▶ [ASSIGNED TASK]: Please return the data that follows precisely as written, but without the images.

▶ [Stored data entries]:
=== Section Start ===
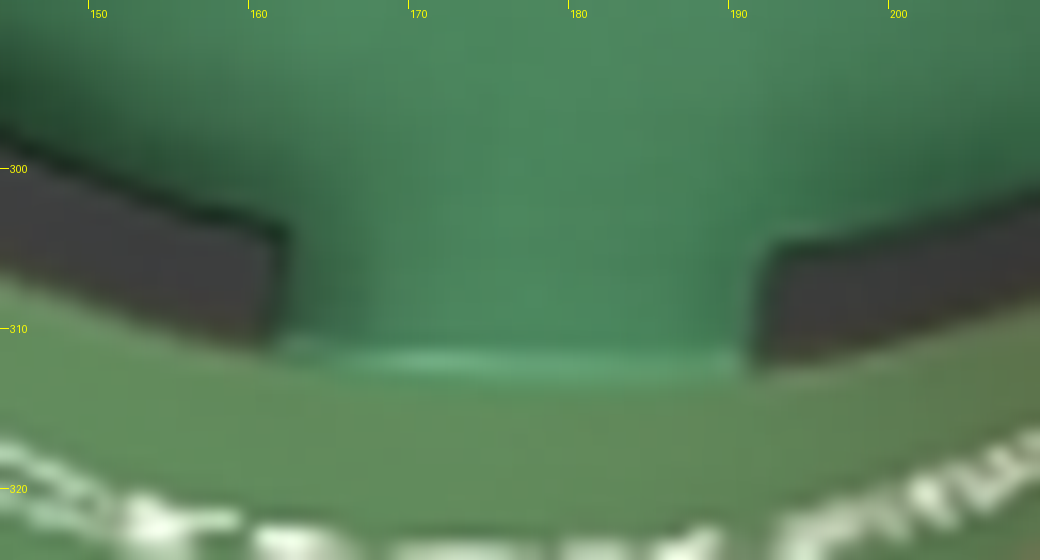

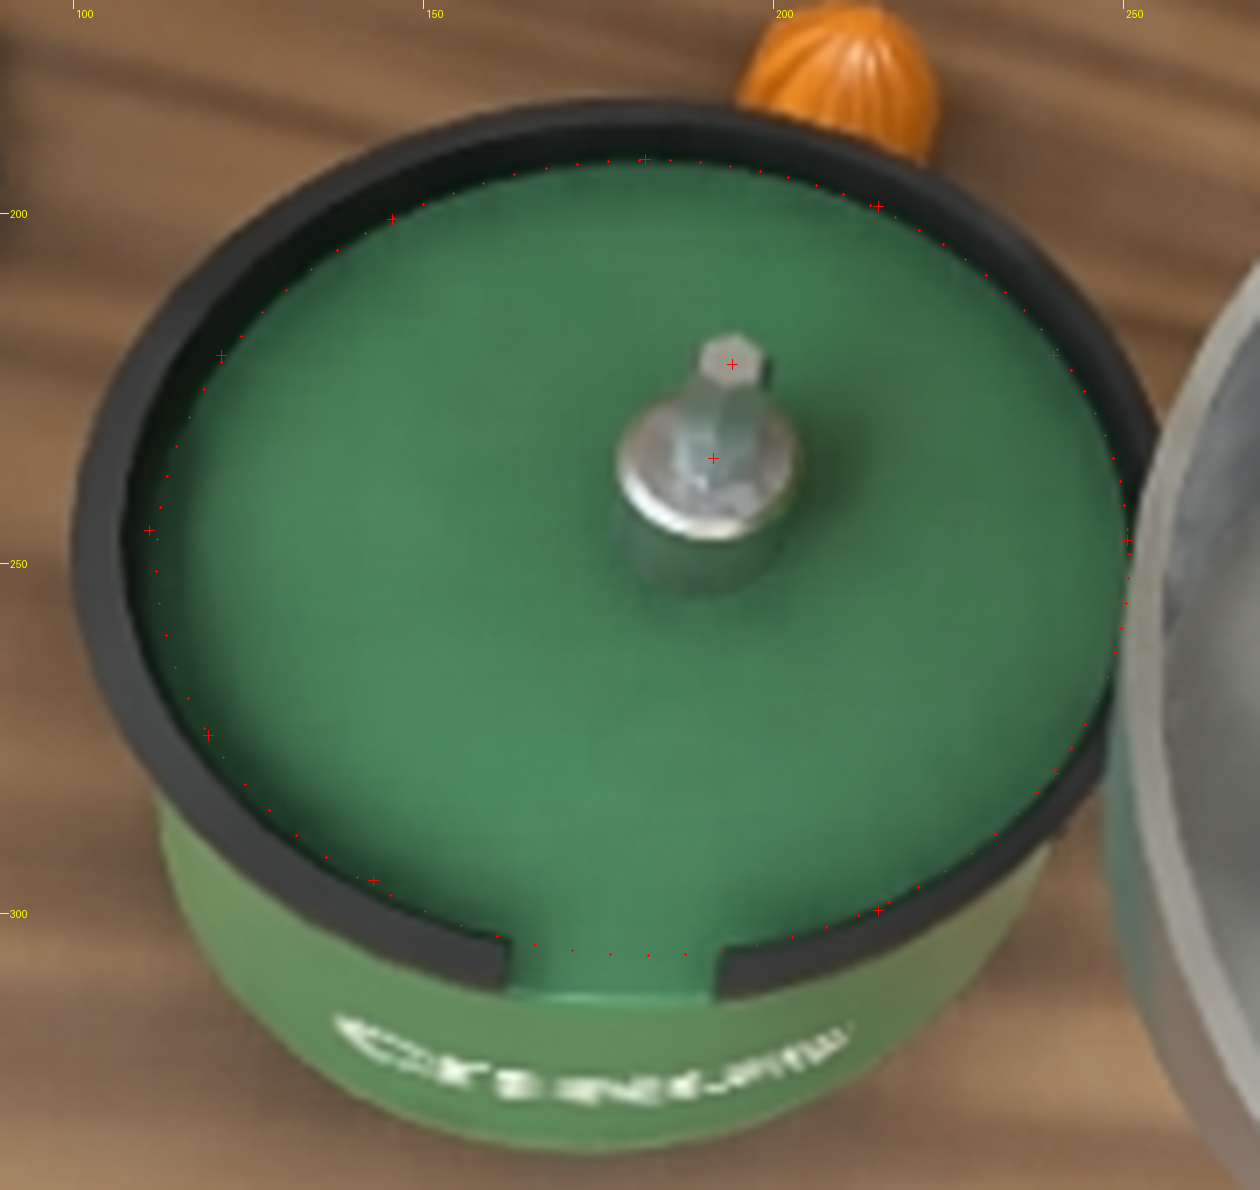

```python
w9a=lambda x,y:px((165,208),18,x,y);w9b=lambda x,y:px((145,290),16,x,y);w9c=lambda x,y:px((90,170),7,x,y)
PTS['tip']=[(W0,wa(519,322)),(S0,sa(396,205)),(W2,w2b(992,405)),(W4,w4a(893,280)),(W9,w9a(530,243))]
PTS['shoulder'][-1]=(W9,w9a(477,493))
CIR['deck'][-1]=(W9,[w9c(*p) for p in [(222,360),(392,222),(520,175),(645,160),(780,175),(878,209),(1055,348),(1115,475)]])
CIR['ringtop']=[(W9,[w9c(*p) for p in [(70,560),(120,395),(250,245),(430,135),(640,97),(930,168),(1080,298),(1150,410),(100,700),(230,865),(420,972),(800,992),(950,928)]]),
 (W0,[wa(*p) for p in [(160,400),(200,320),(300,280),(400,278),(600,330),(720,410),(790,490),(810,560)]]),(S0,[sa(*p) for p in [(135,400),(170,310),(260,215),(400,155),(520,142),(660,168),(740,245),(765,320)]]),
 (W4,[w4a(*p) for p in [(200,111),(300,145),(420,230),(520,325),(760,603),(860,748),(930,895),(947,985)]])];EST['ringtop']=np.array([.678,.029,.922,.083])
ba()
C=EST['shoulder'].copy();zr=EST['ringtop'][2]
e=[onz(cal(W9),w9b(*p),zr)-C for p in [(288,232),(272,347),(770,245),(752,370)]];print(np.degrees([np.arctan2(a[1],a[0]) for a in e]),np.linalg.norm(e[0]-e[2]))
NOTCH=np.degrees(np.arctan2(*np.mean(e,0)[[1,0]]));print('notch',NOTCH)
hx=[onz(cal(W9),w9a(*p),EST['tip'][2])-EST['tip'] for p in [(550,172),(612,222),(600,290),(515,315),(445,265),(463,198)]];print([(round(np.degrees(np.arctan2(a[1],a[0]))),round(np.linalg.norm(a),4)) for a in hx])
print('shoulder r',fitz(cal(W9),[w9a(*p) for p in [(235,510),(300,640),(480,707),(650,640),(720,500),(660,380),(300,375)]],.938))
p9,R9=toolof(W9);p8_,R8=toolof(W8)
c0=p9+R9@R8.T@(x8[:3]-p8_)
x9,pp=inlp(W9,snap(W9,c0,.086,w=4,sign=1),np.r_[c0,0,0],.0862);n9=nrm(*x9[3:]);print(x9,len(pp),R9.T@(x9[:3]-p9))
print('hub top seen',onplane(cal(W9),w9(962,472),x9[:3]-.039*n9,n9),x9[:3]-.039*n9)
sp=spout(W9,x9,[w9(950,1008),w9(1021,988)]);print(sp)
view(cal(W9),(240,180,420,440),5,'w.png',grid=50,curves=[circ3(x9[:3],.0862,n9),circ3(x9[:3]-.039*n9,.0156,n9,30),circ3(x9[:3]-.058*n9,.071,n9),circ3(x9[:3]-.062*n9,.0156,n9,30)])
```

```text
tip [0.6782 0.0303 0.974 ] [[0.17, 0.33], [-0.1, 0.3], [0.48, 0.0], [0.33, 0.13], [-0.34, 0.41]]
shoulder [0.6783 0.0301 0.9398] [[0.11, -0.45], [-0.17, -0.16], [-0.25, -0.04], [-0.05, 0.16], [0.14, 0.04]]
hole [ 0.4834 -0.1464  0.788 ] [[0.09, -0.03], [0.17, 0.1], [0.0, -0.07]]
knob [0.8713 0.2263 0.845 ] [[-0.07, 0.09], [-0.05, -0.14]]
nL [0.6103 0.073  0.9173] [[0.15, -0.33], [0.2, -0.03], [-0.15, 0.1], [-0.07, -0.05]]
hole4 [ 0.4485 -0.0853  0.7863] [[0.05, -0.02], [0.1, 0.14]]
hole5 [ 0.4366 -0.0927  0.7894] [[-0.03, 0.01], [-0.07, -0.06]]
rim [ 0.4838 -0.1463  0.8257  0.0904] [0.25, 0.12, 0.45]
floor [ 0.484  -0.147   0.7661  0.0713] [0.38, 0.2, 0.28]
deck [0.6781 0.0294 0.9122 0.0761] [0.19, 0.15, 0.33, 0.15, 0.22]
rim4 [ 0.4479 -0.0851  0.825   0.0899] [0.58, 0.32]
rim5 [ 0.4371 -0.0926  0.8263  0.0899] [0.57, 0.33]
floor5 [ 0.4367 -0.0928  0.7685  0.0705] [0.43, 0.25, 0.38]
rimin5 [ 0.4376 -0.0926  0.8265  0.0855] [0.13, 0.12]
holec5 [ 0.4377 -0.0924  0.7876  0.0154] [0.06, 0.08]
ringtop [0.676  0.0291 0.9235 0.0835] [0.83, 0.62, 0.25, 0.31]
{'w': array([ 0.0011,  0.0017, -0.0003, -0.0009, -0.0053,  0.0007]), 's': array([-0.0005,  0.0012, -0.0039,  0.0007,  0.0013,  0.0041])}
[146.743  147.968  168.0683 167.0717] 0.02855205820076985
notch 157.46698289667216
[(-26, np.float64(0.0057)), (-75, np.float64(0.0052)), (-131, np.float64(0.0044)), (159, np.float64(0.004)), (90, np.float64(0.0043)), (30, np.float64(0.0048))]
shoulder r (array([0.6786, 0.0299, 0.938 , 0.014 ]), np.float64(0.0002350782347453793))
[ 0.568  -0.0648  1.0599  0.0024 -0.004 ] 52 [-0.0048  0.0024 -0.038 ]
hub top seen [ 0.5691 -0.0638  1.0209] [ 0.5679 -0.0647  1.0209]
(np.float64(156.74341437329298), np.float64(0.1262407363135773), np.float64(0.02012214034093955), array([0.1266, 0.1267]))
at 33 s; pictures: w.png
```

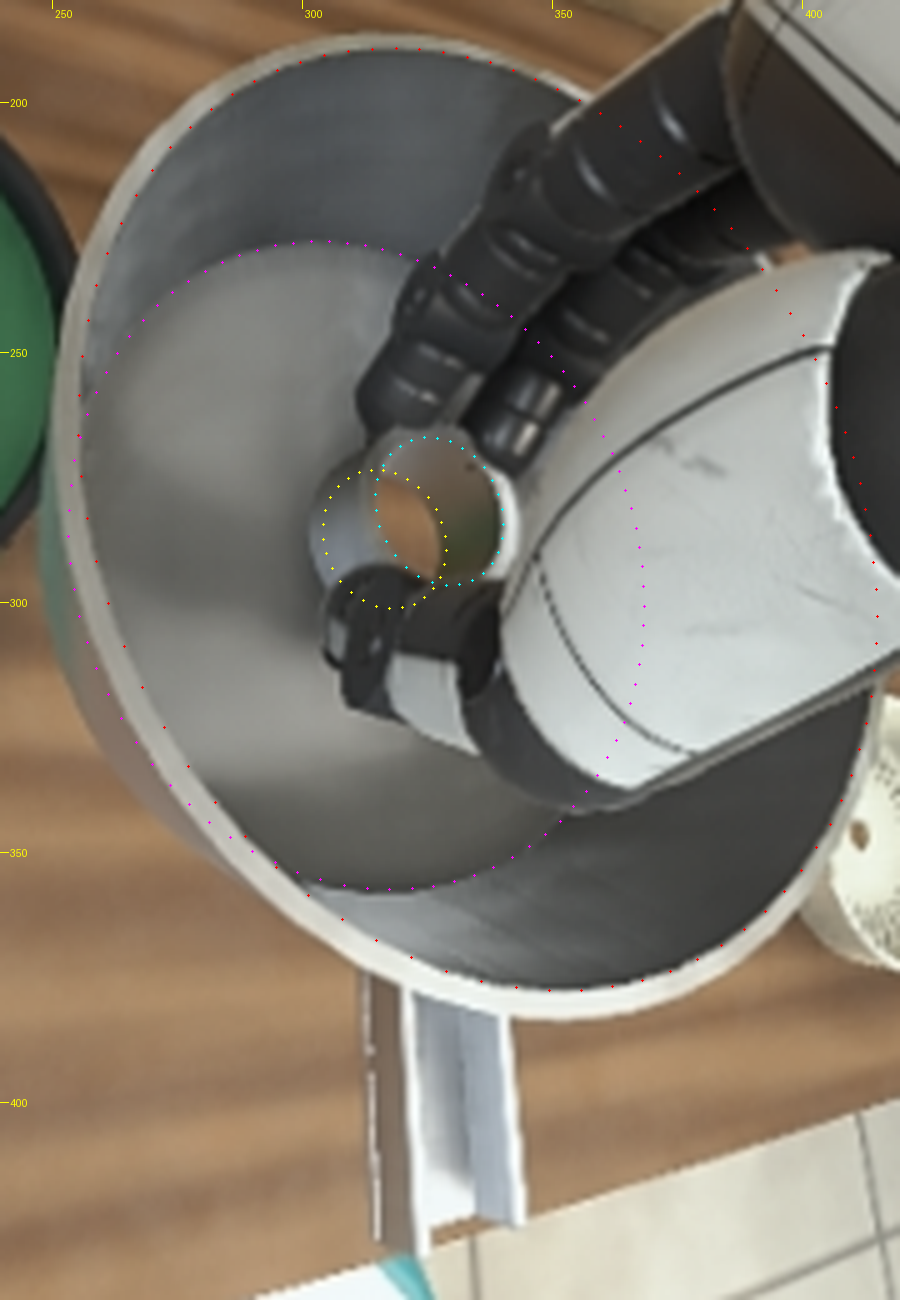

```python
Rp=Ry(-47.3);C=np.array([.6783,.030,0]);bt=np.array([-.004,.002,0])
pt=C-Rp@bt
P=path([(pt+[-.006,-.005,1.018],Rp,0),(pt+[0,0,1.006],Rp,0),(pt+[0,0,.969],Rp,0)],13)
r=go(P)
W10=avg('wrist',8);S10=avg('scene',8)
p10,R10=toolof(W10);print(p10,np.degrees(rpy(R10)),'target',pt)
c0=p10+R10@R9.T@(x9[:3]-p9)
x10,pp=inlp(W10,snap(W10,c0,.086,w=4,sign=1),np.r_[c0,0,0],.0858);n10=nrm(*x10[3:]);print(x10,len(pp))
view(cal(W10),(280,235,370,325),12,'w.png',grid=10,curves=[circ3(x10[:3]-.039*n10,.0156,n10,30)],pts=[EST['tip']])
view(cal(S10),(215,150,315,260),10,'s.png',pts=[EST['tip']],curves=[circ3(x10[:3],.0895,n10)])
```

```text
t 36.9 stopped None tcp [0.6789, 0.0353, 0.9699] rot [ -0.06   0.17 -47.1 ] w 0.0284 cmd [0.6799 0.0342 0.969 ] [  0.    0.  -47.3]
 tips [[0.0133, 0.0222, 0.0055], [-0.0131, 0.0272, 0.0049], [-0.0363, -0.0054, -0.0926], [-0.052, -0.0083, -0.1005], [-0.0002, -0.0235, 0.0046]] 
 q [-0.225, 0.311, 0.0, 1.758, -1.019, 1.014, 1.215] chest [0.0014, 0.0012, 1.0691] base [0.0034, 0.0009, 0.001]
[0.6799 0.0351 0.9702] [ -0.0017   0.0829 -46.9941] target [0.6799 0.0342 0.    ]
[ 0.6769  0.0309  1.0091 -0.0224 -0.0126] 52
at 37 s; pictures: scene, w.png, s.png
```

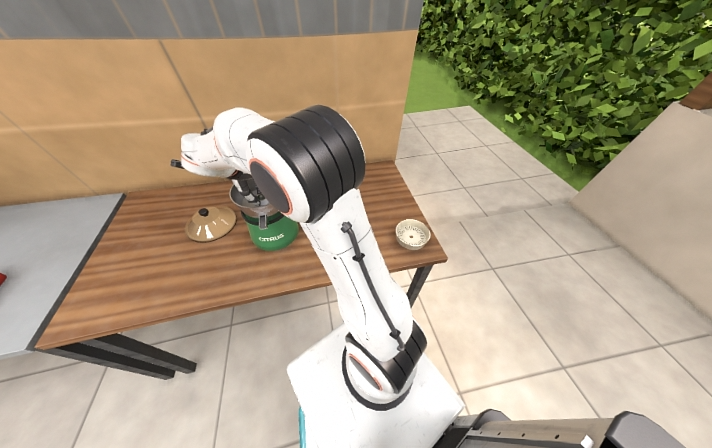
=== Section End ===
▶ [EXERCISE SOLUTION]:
```python
w9a=lambda x,y:px((165,208),18,x,y);w9b=lambda x,y:px((145,290),16,x,y);w9c=lambda x,y:px((90,170),7,x,y)
PTS['tip']=[(W0,wa(519,322)),(S0,sa(396,205)),(W2,w2b(992,405)),(W4,w4a(893,280)),(W9,w9a(530,243))]
PTS['shoulder'][-1]=(W9,w9a(477,493))
CIR['deck'][-1]=(W9,[w9c(*p) for p in [(222,360),(392,222),(520,175),(645,160),(780,175),(878,209),(1055,348),(1115,475)]])
CIR['ringtop']=[(W9,[w9c(*p) for p in [(70,560),(120,395),(250,245),(430,135),(640,97),(930,168),(1080,298),(1150,410),(100,700),(230,865),(420,972),(800,992),(950,928)]]),
 (W0,[wa(*p) for p in [(160,400),(200,320),(300,280),(400,278),(600,330),(720,410),(790,490),(810,560)]]),(S0,[sa(*p) for p in [(135,400),(170,310),(260,215),(400,155),(520,142),(660,168),(740,245),(765,320)]]),
 (W4,[w4a(*p) for p in [(200,111),(300,145),(420,230),(520,325),(760,603),(860,748),(930,895),(947,985)]])];EST['ringtop']=np.array([.678,.029,.922,.083])
ba()
C=EST['shoulder'].copy();zr=EST['ringtop'][2]
e=[onz(cal(W9),w9b(*p),zr)-C for p in [(288,232),(272,347),(770,245),(752,370)]];print(np.degrees([np.arctan2(a[1],a[0]) for a in e]),np.linalg.norm(e[0]-e[2]))
NOTCH=np.degrees(np.arctan2(*np.mean(e,0)[[1,0]]));print('notch',NOTCH)
hx=[onz(cal(W9),w9a(*p),EST['tip'][2])-EST['tip'] for p in [(550,172),(612,222),(600,290),(515,315),(445,265),(463,198)]];print([(round(np.degrees(np.arctan2(a[1],a[0]))),round(np.linalg.norm(a),4)) for a in hx])
print('shoulder r',fitz(cal(W9),[w9a(*p) for p in [(235,510),(300,640),(480,707),(650,640),(720,500),(660,380),(300,375)]],.938))
p9,R9=toolof(W9);p8_,R8=toolof(W8)
c0=p9+R9@R8.T@(x8[:3]-p8_)
x9,pp=inlp(W9,snap(W9,c0,.086,w=4,sign=1),np.r_[c0,0,0],.0862);n9=nrm(*x9[3:]);print(x9,len(pp),R9.T@(x9[:3]-p9))
print('hub top seen',onplane(cal(W9),w9(962,472),x9[:3]-.039*n9,n9),x9[:3]-.039*n9)
sp=spout(W9,x9,[w9(950,1008),w9(1021,988)]);print(sp)
view(cal(W9),(240,180,420,440),5,'w.png',grid=50,curves=[circ3(x9[:3],.0862,n9),circ3(x9[:3]-.039*n9,.0156,n9,30),circ3(x9[:3]-.058*n9,.071,n9),circ3(x9[:3]-.062*n9,.0156,n9,30)])
```

```text
tip [0.6782 0.0303 0.974 ] [[0.17, 0.33], [-0.1, 0.3], [0.48, 0.0], [0.33, 0.13], [-0.34, 0.41]]
shoulder [0.6783 0.0301 0.9398] [[0.11, -0.45], [-0.17, -0.16], [-0.25, -0.04], [-0.05, 0.16], [0.14, 0.04]]
hole [ 0.4834 -0.1464  0.788 ] [[0.09, -0.03], [0.17, 0.1], [0.0, -0.07]]
knob [0.8713 0.2263 0.845 ] [[-0.07, 0.09], [-0.05, -0.14]]
nL [0.6103 0.073  0.9173] [[0.15, -0.33], [0.2, -0.03], [-0.15, 0.1], [-0.07, -0.05]]
hole4 [ 0.4485 -0.0853  0.7863] [[0.05, -0.02], [0.1, 0.14]]
hole5 [ 0.4366 -0.0927  0.7894] [[-0.03, 0.01], [-0.07, -0.06]]
rim [ 0.4838 -0.1463  0.8257  0.0904] [0.25, 0.12, 0.45]
floor [ 0.484  -0.147   0.7661  0.0713] [0.38, 0.2, 0.28]
deck [0.6781 0.0294 0.9122 0.0761] [0.19, 0.15, 0.33, 0.15, 0.22]
rim4 [ 0.4479 -0.0851  0.825   0.0899] [0.58, 0.32]
rim5 [ 0.4371 -0.0926  0.8263  0.0899] [0.57, 0.33]
floor5 [ 0.4367 -0.0928  0.7685  0.0705] [0.43, 0.25, 0.38]
rimin5 [ 0.4376 -0.0926  0.8265  0.0855] [0.13, 0.12]
holec5 [ 0.4377 -0.0924  0.7876  0.0154] [0.06, 0.08]
ringtop [0.676  0.0291 0.9235 0.0835] [0.83, 0.62, 0.25, 0.31]
{'w': array([ 0.0011,  0.0017, -0.0003, -0.0009, -0.0053,  0.0007]), 's': array([-0.0005,  0.0012, -0.0039,  0.0007,  0.0013,  0.0041])}
[146.743  147.968  168.0683 167.0717] 0.02855205820076985
notch 157.46698289667216
[(-26, np.float64(0.0057)), (-75, np.float64(0.0052)), (-131, np.float64(0.0044)), (159, np.float64(0.004)), (90, np.float64(0.0043)), (30, np.float64(0.0048))]
shoulder r (array([0.6786, 0.0299, 0.938 , 0.014 ]), np.float64(0.0002350782347453793))
[ 0.568  -0.0648  1.0599  0.0024 -0.004 ] 52 [-0.0048  0.0024 -0.038 ]
hub top seen [ 0.5691 -0.0638  1.0209] [ 0.5679 -0.0647  1.0209]
(np.float64(156.74341437329298), np.float64(0.1262407363135773), np.float64(0.02012214034093955), array([0.1266, 0.1267]))
at 33 s; pictures: w.png
```


```python
Rp=Ry(-47.3);C=np.array([.6783,.030,0]);bt=np.array([-.004,.002,0])
pt=C-Rp@bt
P=path([(pt+[-.006,-.005,1.018],Rp,0),(pt+[0,0,1.006],Rp,0),(pt+[0,0,.969],Rp,0)],13)
r=go(P)
W10=avg('wrist',8);S10=avg('scene',8)
p10,R10=toolof(W10);print(p10,np.degrees(rpy(R10)),'target',pt)
c0=p10+R10@R9.T@(x9[:3]-p9)
x10,pp=inlp(W10,snap(W10,c0,.086,w=4,sign=1),np.r_[c0,0,0],.0858);n10=nrm(*x10[3:]);print(x10,len(pp))
view(cal(W10),(280,235,370,325),12,'w.png',grid=10,curves=[circ3(x10[:3]-.039*n10,.0156,n10,30)],pts=[EST['tip']])
view(cal(S10),(215,150,315,260),10,'s.png',pts=[EST['tip']],curves=[circ3(x10[:3],.0895,n10)])
```

```text
t 36.9 stopped None tcp [0.6789, 0.0353, 0.9699] rot [ -0.06   0.17 -47.1 ] w 0.0284 cmd [0.6799 0.0342 0.969 ] [  0.    0.  -47.3]
 tips [[0.0133, 0.0222, 0.0055], [-0.0131, 0.0272, 0.0049], [-0.0363, -0.0054, -0.0926], [-0.052, -0.0083, -0.1005], [-0.0002, -0.0235, 0.0046]] 
 q [-0.225, 0.311, 0.0, 1.758, -1.019, 1.014, 1.215] chest [0.0014, 0.0012, 1.0691] base [0.0034, 0.0009, 0.001]
[0.6799 0.0351 0.9702] [ -0.0017   0.0829 -46.9941] target [0.6799 0.0342 0.    ]
[ 0.6769  0.0309  1.0091 -0.0224 -0.0126] 52
at 37 s; pictures: scene, w.png, s.png
```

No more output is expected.